Ben Sisko’s evolution from skeptical scientist-explorer who makes first contact with “wormhole aliens” to the fully realized Emissary, who defends Bajor from threats outside of corporeality or linear time, should not have worked for me at 16, when I was reading Nietzsche’s Thus Spoke Zarathustra and playing Marilyn Manson’s Mechanical Animals nonstop. I was the Black boy who rejected the God of my father, the God of Abraham, Issac, and Jacob. To a palpable degree, I turned my back on Blackness as a result. Christianity’s ubiquitous in the South; to claim the label atheist is to unmask as alien as any Gamma Quadrant denizen with horns for a beard. But looking back, I believed Sisko because I understood the trajectory. Many of us once known by the DuBoisian moniker “Talented Tenth” spend most of our lives in preparation for the academy, where Western philosophical thought questions the nature of God and man without regard for mainstream popularity. Once we enter, we collide with the cosmopolitan secular humanism prevalent in American higher learning, where religion is at best quaint and usually a mild mental illness. Science fiction loves that. Ask yourself how often religion on Star Trek: The Next Generation amounted to quasi-Buddhist meditation with lit candles and mood lighting — Worf’s long wild hair framing a harried and bony brown brow, Riker comically interrupting as if it’s not important.
And we are still Black! We’ve seen the tearful brown mothers who pray over wounded sons, visited frightened high school linebackers whose X-rays display catastrophic spinal damage after one bad practice, attended funerals for cancer survivors and baby showers for cheerleaders. We’ve seen our community replenish itself through faith. For Benjamin Sisko, a Black man of the future, to spend so much of that imagined time reflecting on race justified for me his gradual acceptance and respect for Bajoran theology. Sisko understands that a human response to suffering cannot always be cerebral, that communities unify though shared precepts, that ritual and supplication and prayer do not betray backwardness or ignorance among those with dirty fingernails on skyward hands.
Thus we recognize The Sisko’s brilliance: his Blackness is the lens through which we view the prejudices and philosophies of that frontier future and our fractured present.

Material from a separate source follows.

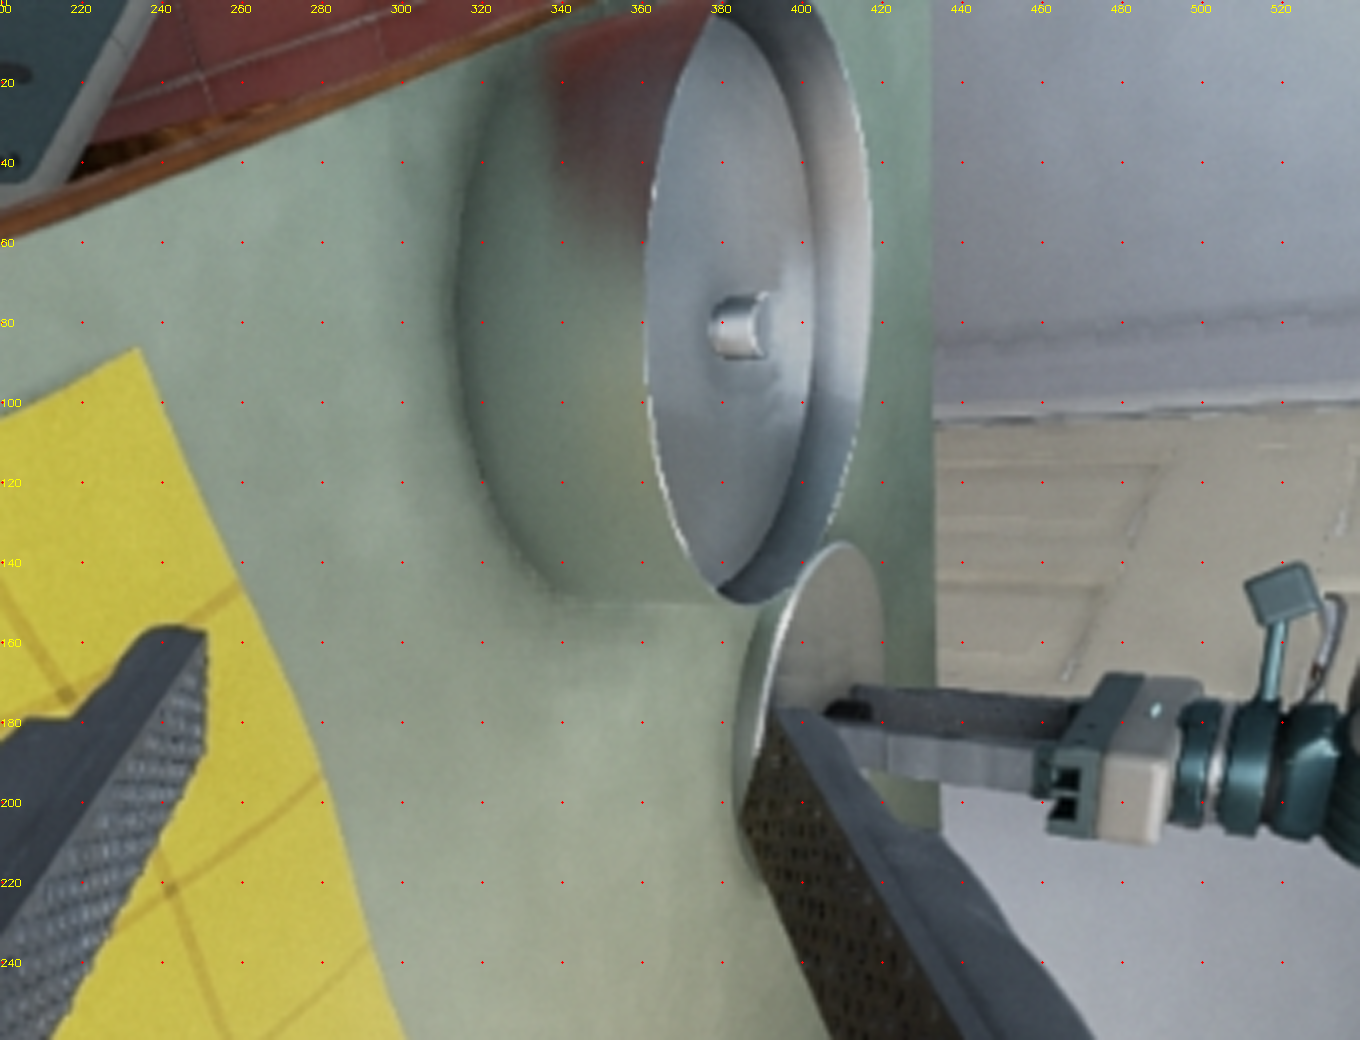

In the character of Ben Sisko, Black manhood combats revolutionary insurgents, genocidal shapeshifters, and false alien gods, all to question geopolitical ethics, just war theory, and the nature of God. Star Trek, at its finest hour, centered its most expansive artistic gift around ascendant Black manhood: complicated, commanding, and utterly human.
So no, I don’t feel so bad about skipping church.